Nieustającym uwielbieniem cieszą się dinozaury nie chcące iść spać. Wyborem tej właśnie lektury niejednokrotnie wprawia w zdumienie gości. Nas też ciągle zadziwia ten wybór. I to jest chyba jedyna z książek, które najchętniej, żeby były przeczytane Bratu przez kogoś. Przychodzi i się domaga. Przy innych radzi sobie sam. Dziś obudził mnie wkładając mi ją w oko.


Jednymi z ulubionych Brata są oba (wszystkie trzy?) torty Thé Tjong Khinga. Ich oglądanie zabiera mu naprawdę sporo czasu.
Dużym zainteresowaniem cieszy się też duża księga Out of Sight, którą młodszy brat chyba bardziej poważa niż Stasiek. Bo jest duża, wielka, ma klapki, okienka i zwierzaki. Sukces gwarantowany. Wyciąga z trudem z półki, rozkłada na podłodze lub kanapie i ogląda.
Z książek Staśka, przy których "czytaniu" potrzebny jest jednak delikatny nadzór nad ciekawskimi łapkami Brat chętnie wyciąga też książkę "ryczącą" czyli znów dinozaury. Ostatnio jednak babcia podarowała chłopakom takie same ptaki (nie ryczące jednak a śpiewające) i ta chyba przypadnie w udziale właśnie jemu, jako zdecydowanie bardziej zainteresowanemu. Wreszcie książki, z którymi można pogadać.

Poza tym grzebie dowolnie w księgozbiorze i wyciąga co mu się akurat spodoba. Czasem dzięki temu przypomina nam o książkach nieco zapomnianych, odbywają się wtedy pokazowe przepychanki braci o to, który pierwszy i który bardziej jest zainteresowany.


Aha, ostatnio połączyła ich w przedziwny sposób książka z serii 100 rzeczy do odnalezienia, jakaś wersja Usborne'a 1001 Things to Spot in the Town. Stasiek z zapamiętaniem dziwnym liczy poszczególne elementy do odnalezienia, a Brat wyszukuje zwierzaki i ptaki. Całkiem długo tak potrafią razem. To książki z ilustracjami pełnymi szczegółów, zwykle na zadany temat. Na marginesach są wyrysowane rzeczy, postacie lub zwierzęta których należy szukać i ich liczba. W Polsce wydawnictwa Usbornea wydaje (wydawał?) Świat Książki. My mamy z tej polskiej serii piratów, o których kiedyś już pisałam i ostatnio też robaczki.
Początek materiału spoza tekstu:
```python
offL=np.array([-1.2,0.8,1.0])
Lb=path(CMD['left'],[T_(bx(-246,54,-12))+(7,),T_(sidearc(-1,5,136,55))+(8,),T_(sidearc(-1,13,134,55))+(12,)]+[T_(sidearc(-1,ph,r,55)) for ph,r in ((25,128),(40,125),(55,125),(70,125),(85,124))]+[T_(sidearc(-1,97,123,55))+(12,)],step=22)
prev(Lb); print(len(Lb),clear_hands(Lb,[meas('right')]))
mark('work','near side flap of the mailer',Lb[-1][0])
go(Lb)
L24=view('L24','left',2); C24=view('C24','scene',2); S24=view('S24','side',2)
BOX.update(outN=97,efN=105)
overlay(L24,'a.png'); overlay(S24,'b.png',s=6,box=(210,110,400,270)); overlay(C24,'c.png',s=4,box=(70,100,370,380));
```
A ostatnim hitem jest Zagroda Mysi, którą postanowiłam zapodać Bratu, jako rekompensatę niemożności oglądania jeszcze innych naszych pop-upów. Jak przypuszczałam, po intensywnych zabawach na zimowisku przez 5 dni książka nadaję się nieco do konserwacji, ale jak tylko ją zakonserwuję i sfotografuję w pełnej krasie napisze więcej, bo to na prawdę fajna zabawka, jeszcze gdzieniegdzie dostępna.